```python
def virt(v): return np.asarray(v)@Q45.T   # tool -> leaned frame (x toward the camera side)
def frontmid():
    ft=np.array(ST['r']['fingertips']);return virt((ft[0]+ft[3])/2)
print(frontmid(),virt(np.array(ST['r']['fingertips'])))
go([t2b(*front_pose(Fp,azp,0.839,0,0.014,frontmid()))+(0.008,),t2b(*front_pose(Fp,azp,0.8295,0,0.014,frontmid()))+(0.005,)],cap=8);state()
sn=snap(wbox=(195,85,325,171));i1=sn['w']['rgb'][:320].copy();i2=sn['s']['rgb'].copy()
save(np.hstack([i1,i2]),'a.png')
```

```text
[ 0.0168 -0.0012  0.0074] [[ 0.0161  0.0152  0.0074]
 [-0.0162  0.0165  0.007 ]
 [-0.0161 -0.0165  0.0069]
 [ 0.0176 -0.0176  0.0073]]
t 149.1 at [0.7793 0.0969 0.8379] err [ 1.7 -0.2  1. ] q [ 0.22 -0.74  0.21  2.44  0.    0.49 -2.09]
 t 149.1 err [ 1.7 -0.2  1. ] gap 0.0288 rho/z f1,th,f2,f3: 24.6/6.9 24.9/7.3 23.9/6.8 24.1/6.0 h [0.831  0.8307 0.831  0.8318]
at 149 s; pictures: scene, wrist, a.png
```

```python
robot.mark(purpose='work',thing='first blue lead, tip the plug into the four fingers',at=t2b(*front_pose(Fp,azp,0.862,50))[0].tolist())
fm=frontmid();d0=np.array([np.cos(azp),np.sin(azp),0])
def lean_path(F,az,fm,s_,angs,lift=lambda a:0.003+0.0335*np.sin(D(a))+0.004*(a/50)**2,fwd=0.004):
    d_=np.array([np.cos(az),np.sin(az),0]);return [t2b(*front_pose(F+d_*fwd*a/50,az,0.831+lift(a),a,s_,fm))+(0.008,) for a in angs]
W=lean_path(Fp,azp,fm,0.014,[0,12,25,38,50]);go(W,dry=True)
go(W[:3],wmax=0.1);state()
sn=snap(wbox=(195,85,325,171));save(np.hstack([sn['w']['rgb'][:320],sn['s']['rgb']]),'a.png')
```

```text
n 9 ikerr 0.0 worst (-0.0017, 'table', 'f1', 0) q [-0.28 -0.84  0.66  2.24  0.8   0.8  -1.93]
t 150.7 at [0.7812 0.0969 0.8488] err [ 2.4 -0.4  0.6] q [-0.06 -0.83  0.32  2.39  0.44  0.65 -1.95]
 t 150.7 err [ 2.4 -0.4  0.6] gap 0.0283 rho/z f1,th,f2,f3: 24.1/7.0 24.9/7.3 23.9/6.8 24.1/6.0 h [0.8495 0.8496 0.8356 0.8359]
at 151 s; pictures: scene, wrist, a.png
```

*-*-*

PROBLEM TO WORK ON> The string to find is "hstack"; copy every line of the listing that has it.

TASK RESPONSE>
save(np.hstack([i1,i2]),'a.png')
sn=snap(wbox=(195,85,325,171));save(np.hstack([sn['w']['rgb'][:320],sn['s']['rgb']]),'a.png')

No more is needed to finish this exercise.